Uraian sebuah laporan oleh Komisi Audit, kesalahan yang ada meliputi pemberian obat yang salah  (di satu kasus, seorang pasien kanker payudara telah diberikan obat tidur Temazepam, bukannya obat kanker Tamoxifen) , memberikan dosis yang salah untuk obat yang benar, dan juga meresepkan suatu obat yang dapat menimbulkan reaksi yang fatal. 

Berdasarkan laporan di atas, anggaran untuk kematian ternyata 5 kali lebih tinggi dibandingkan di tahun 1990.

Sebagai tambahan, ribuan pasien yang berhasil selamat dari kesalahan medis tiap tahunnya berangsur-angsur makin bertambah sakit dan membutuhkan perawatan lebih lagi dimana akan menambah pengeluaran ekstra bagi Layanan Kesehatan Masyarakat (National Health Service ).

“Layanan Kesehatan Masyarakat  mungkin telah menghabiskan $725 juta dalam setahun untuk memperbaiki kesehatan masyarakat  akibat malpraktek, dan itu belum termasuk beban moral bagi pasien,” ujar Nick Mapstone, salah satu dari penulis laporan tersebut.

Mapstone mengatakan bahwa kebanyakan dari malpraktek yang ada sebenarnya bisa dihindari dan diralat jika Layanan Kesehatan Masyarakat mensosialisasikan komputerisasi pada sistem catatan kesehatan pasien.

Sebagaimana sekarang, catatan kesehatan pasien seringkali tidak terbaca, tidak lengkap, atau hilang, menyebabkan dokter dan perawat mustahil untuk memiliki informasi yang akurat.

Pemerintah telah menjanjikan untuk mensosialisasikan komputerisasi pada sistem perawatan, dimana meliputi suatu standar nasional untuk sistem pemberian kode pada obat dan penggunaan barcode untuk mendukung perkembangan sistem pemberian resep secara elektronik di tahun 2005. Tapi Mapstone mengatakan bahwa ini mungkin tidak akan terealisasi sesuatu jangka waktu yang ditentukan

Menanggapi laporan tersebut, Dr. Trevor Pickersgill, juru bicara bagi komite dokter-dokter yunior dari the British Medical Association, mengatakan bahwa kurangnya pegawai di rumah sakit dan meningkatnya kompleksitas obat modern menyebabkan seringnya terjadi malpraktek.

“Jumlah obat-obatan meningkat terus sehingga keefektifan dan juga seringkali toksisitas obat-obatan meningkat, jumlah pasien yang memakai paket pengobatan beragam pun meningkat dan dengan demikian menaikkan resiko interaksi obat,” ujar  Dr. Pickersgill pada BBC.

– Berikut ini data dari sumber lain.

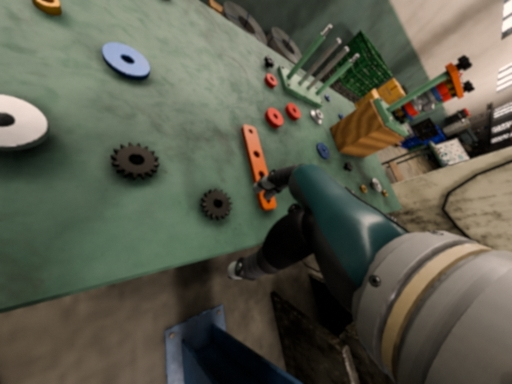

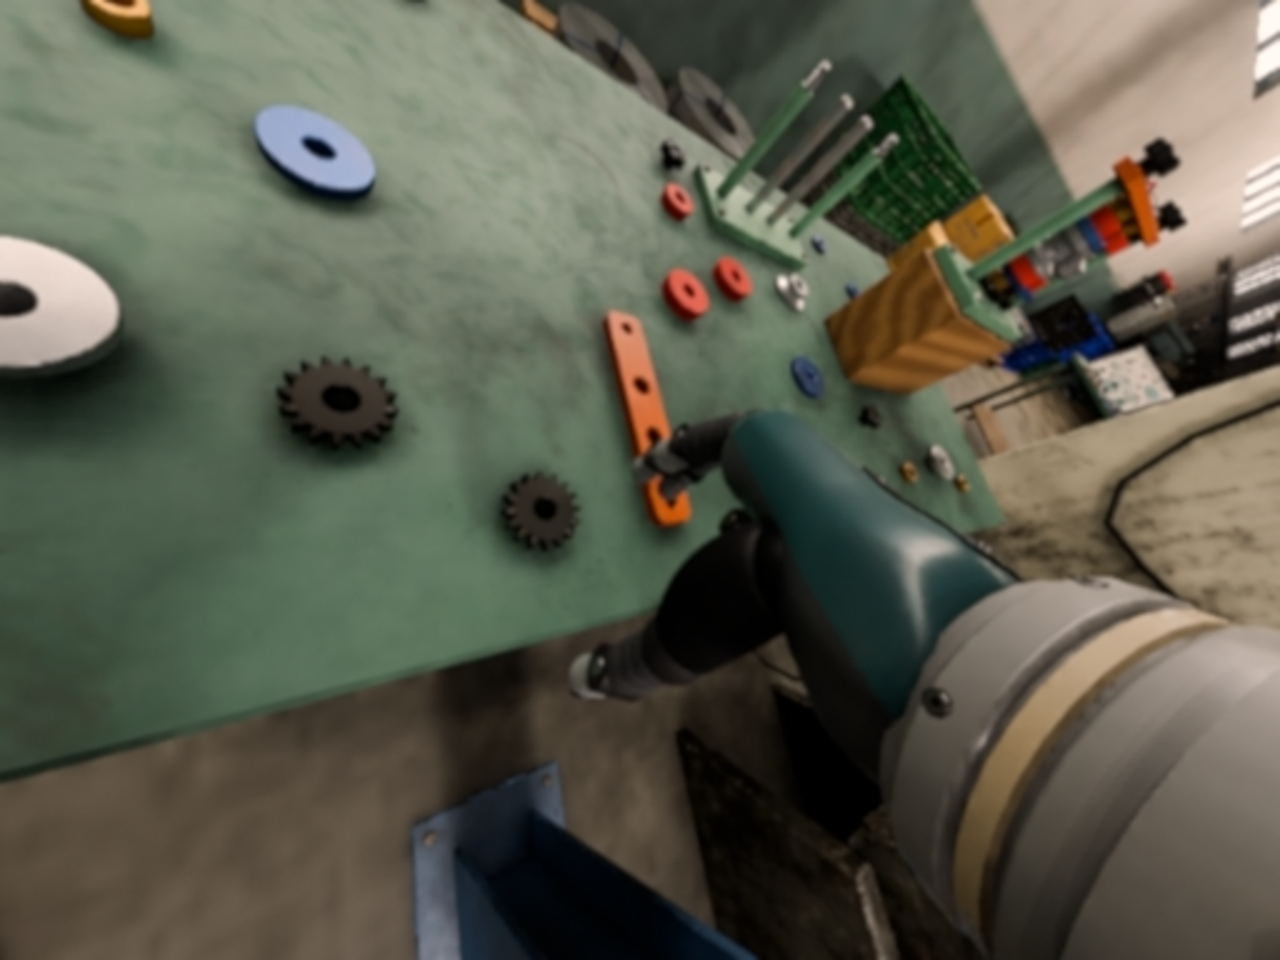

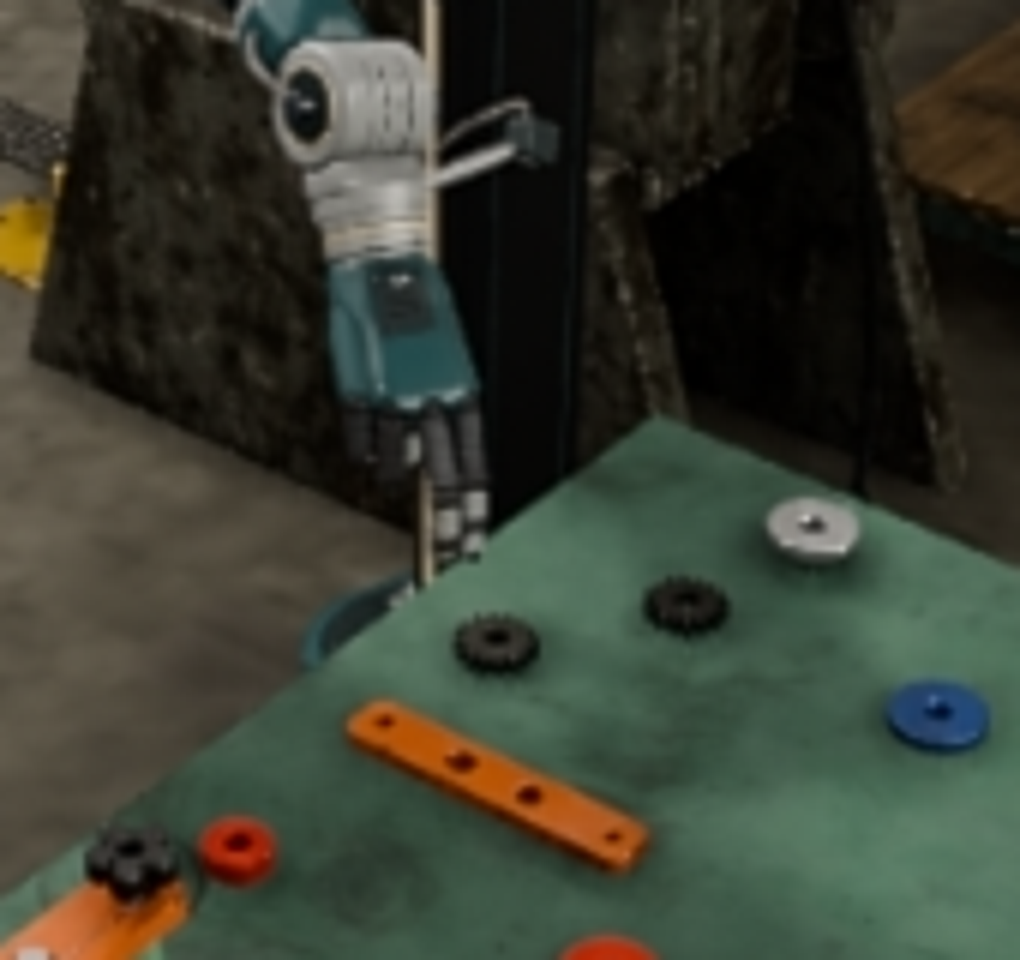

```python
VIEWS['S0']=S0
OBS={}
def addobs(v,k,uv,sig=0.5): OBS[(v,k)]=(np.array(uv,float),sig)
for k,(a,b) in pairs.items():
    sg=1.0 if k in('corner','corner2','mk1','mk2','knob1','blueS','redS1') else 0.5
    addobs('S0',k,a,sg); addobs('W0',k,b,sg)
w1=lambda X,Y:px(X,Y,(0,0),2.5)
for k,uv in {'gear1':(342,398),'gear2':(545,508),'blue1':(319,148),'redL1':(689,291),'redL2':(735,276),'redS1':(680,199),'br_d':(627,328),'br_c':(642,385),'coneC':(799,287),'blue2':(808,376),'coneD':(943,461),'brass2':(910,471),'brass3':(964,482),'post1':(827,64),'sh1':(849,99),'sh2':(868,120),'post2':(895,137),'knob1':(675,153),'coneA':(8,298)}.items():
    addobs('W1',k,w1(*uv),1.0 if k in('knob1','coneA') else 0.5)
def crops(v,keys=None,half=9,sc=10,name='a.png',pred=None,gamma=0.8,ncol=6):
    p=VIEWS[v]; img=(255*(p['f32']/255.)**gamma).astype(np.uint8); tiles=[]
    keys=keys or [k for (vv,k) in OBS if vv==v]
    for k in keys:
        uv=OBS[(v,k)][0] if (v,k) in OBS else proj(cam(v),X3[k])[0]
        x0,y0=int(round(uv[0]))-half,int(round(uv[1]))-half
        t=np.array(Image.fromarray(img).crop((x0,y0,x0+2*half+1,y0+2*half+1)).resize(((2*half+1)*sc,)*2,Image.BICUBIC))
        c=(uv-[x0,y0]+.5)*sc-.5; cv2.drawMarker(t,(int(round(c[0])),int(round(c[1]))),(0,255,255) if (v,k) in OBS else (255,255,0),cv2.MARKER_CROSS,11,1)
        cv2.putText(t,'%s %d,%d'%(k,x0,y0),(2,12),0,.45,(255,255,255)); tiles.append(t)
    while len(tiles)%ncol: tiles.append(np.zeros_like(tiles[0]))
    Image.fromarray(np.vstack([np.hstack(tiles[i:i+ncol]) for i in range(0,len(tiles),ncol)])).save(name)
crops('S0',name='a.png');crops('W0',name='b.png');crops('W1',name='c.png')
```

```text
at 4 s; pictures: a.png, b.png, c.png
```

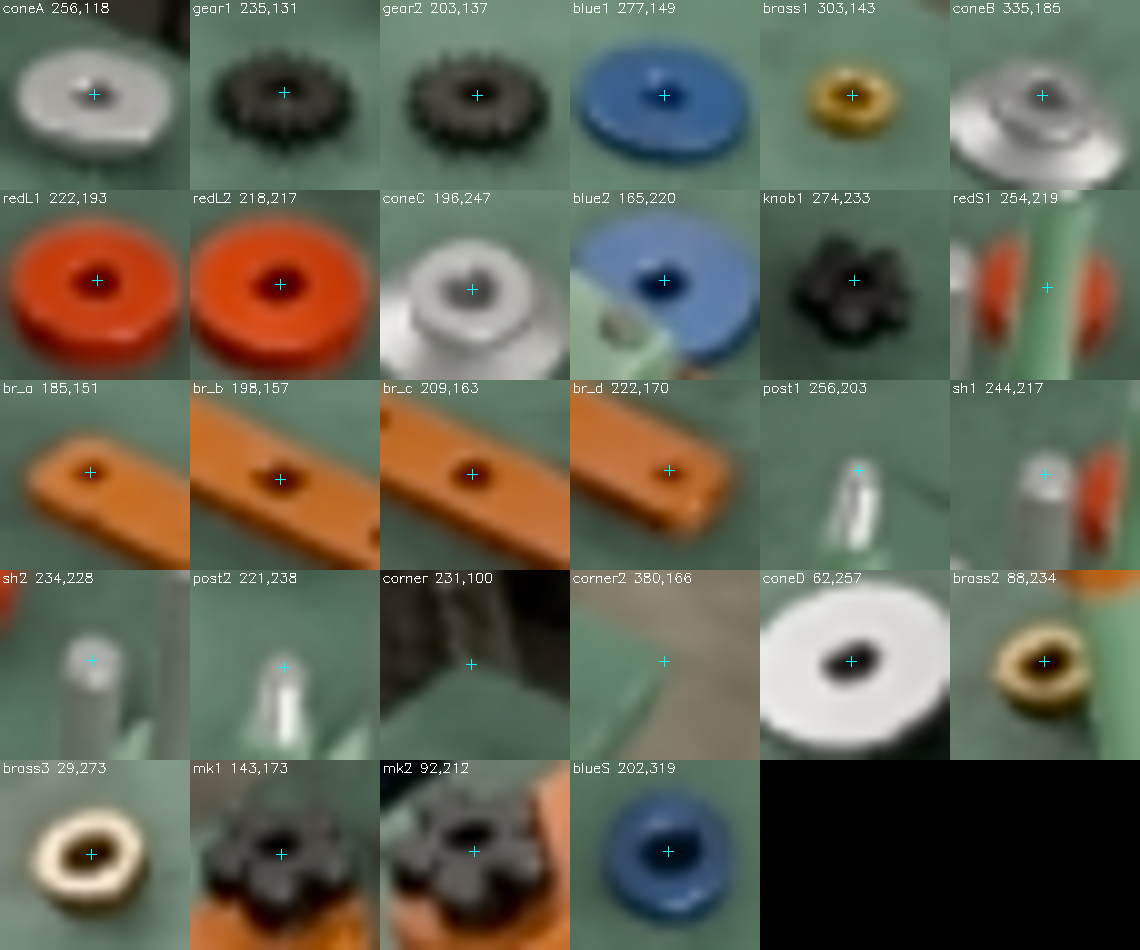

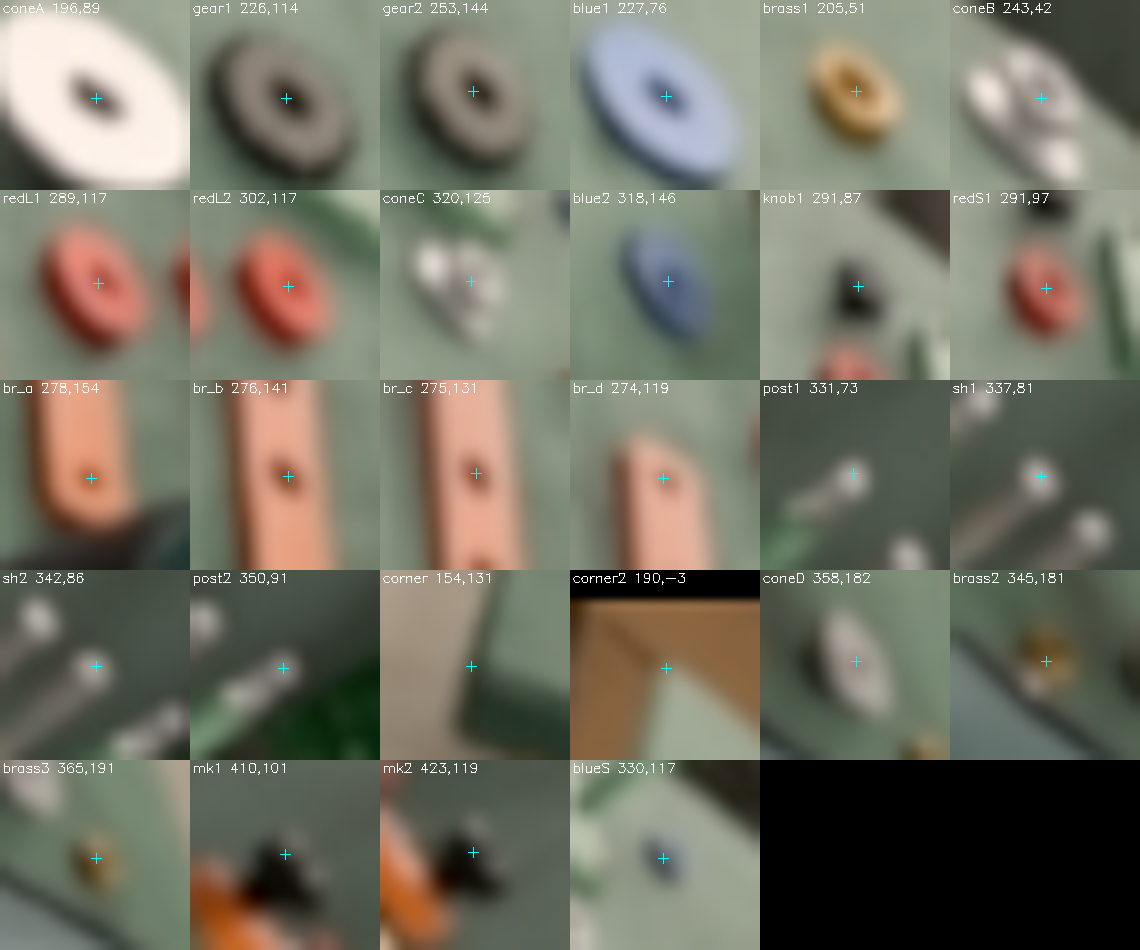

“Kita juga harus ingat bahwa satu dari enam apotek yang ada di rumah sakit itu tidak lengkap dan dokter-dokter baru yang praktek di bangsal, beban kerjanya terlalu banyak, ujar  Dr. Pickersgill.

Sejumlah kasus tinggi yang terpublikasi mengenai malpraktek dalam beberapa bulan ini telah menjadi pokok utama. Di satu kasus, seorang pasien kanker pernah diberi resep suatu obat dengan dosis 1000 kali dari yang seharusnya!

Pada kasus lainnya, di Queen’s Medical Center Nottingham, seorang remaja penderita kanker dalam perawatannya menjadi koma dan meninggal karena obat kanker salah disuntikkan pada tulang belakangnya.

“Kejadian akhir-akhir ini di Queen’s Medical Center menggambarkan bagaimana tekanan pekerjaan dapat menyebabkan perawatan yang terbaik untuk pasien jadi diabaikan. “ Tulis laporan tersebut.

Jackie Glatter, juru bicara dari the Consumers’ Association, yang memperjuangkan hak-hak pasien, berkata: “Laporan tersebut menunjukkan sangat perlunya informasi yang detail dan jelas mengenai perawatan dan pengobatan bagi pasien, begitu juga dengan pasien rawat jalan.”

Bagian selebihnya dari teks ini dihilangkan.